Current timestamp (seconds) — std only

use std::time::SystemTime;

fn main() {
    let secs = SystemTime::now()
        .duration_since(SystemTime::UNIX_EPOCH)
        .unwrap()
        .as_secs();
    println!("{secs}");
}

No external crates needed. duration_since returns a Duration — .as_secs() gives u64 seconds since epoch.

Current timestamp (milliseconds) — std only

use std::time::SystemTime;

let ms = SystemTime::now()
    .duration_since(SystemTime::UNIX_EPOCH)
    .unwrap()
    .as_millis(); // u128

as_millis() returns u128 — note the wider type, since u64 would overflow for milliseconds around year 2554.

Using chrono crate (recommended)

// Cargo.toml: chrono = "0.4"
use chrono::Utc;

let secs = Utc::now().timestamp();
let ms   = Utc::now().timestamp_millis();

chrono is the standard date/time crate in the Rust ecosystem. timestamp() returns i64 seconds; timestamp_millis() returns i64 milliseconds.

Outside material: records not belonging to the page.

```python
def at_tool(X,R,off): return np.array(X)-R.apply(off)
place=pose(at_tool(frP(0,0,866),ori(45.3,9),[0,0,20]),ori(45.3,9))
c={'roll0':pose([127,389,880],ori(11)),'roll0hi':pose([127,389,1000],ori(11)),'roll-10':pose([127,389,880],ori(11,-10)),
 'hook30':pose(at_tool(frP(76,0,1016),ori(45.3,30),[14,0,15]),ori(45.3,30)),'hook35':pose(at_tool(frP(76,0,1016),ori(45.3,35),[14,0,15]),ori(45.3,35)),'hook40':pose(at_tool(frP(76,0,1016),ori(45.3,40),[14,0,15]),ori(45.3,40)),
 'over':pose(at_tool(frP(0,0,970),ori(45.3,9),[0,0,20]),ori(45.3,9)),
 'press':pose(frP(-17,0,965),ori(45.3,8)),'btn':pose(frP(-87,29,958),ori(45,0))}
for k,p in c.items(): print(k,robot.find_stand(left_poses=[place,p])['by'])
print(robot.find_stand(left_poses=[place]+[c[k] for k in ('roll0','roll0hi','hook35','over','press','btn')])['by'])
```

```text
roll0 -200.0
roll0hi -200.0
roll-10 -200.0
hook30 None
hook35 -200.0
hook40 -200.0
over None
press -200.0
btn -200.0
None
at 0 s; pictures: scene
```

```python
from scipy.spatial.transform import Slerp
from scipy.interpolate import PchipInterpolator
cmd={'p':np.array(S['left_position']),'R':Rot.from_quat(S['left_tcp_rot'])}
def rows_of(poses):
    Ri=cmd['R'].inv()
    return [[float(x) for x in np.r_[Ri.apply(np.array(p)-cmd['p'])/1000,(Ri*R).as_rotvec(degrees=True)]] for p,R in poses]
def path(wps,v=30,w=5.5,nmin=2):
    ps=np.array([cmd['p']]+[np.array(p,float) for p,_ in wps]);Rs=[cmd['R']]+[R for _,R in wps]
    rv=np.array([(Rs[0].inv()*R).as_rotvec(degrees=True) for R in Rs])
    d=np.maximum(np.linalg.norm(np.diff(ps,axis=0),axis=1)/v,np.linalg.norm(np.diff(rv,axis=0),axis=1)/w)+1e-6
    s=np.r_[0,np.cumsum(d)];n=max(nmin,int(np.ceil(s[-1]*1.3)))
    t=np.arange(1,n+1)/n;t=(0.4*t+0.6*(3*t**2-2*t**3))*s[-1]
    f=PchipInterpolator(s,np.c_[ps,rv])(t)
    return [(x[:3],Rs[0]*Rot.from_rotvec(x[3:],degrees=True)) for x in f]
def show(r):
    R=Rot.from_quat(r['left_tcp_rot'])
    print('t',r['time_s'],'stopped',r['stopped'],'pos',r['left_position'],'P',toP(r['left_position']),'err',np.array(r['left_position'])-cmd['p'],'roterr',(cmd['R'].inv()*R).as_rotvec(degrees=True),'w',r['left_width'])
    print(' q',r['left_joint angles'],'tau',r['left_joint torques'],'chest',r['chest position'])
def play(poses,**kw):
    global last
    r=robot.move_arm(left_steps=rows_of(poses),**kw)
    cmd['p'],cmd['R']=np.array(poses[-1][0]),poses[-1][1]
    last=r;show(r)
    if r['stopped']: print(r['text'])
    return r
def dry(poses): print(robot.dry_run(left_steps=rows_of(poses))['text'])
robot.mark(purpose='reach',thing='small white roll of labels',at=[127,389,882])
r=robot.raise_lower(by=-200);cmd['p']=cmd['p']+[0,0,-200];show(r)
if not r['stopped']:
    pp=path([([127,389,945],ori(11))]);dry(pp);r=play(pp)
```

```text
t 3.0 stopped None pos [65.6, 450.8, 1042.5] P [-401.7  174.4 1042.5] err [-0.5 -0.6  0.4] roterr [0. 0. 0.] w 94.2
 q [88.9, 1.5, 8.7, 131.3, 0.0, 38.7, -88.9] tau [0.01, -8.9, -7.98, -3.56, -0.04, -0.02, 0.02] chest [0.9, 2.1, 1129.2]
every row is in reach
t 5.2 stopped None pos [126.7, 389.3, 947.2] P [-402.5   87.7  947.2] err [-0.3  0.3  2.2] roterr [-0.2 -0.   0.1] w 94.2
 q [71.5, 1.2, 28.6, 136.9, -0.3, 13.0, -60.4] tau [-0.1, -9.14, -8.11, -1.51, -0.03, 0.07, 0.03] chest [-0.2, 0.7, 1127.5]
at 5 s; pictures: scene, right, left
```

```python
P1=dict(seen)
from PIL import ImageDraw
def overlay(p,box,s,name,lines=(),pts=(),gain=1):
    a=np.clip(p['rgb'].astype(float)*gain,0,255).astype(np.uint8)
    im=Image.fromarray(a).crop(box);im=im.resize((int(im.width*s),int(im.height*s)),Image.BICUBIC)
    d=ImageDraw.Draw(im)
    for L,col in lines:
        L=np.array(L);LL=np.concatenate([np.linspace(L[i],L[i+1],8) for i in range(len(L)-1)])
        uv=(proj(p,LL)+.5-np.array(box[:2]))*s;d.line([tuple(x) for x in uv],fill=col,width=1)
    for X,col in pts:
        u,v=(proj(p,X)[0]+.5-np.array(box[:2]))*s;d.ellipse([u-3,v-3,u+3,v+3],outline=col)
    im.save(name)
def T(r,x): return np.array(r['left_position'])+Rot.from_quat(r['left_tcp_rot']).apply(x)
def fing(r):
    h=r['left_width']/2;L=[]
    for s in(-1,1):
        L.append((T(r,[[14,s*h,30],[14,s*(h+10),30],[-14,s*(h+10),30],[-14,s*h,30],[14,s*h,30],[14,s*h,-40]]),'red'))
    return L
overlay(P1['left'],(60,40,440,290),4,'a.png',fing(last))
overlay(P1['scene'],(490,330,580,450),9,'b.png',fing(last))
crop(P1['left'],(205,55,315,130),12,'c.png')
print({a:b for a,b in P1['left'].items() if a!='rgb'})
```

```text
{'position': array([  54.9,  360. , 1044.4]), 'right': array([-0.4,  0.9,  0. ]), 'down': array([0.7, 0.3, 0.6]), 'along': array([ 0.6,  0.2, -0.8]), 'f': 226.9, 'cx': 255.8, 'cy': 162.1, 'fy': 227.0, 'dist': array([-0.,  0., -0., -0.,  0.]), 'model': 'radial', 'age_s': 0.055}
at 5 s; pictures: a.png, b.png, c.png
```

Convert timestamp back to DateTime (chrono)

use chrono::{DateTime, Utc, TimeZone};

let dt: DateTime<Utc> = Utc.timestamp_opt(1708560000, 0).unwrap();
println!("{}", dt.to_rfc3339());

Reconstruct a DateTime from a Unix timestamp using chrono's TimeZone trait.

Note

Rust's std SystemTime uses u64 for seconds and u128 for milliseconds — both unsigned. chrono uses i64 (signed) to support dates before 1970. For production code, prefer chrono over manual Duration arithmetic.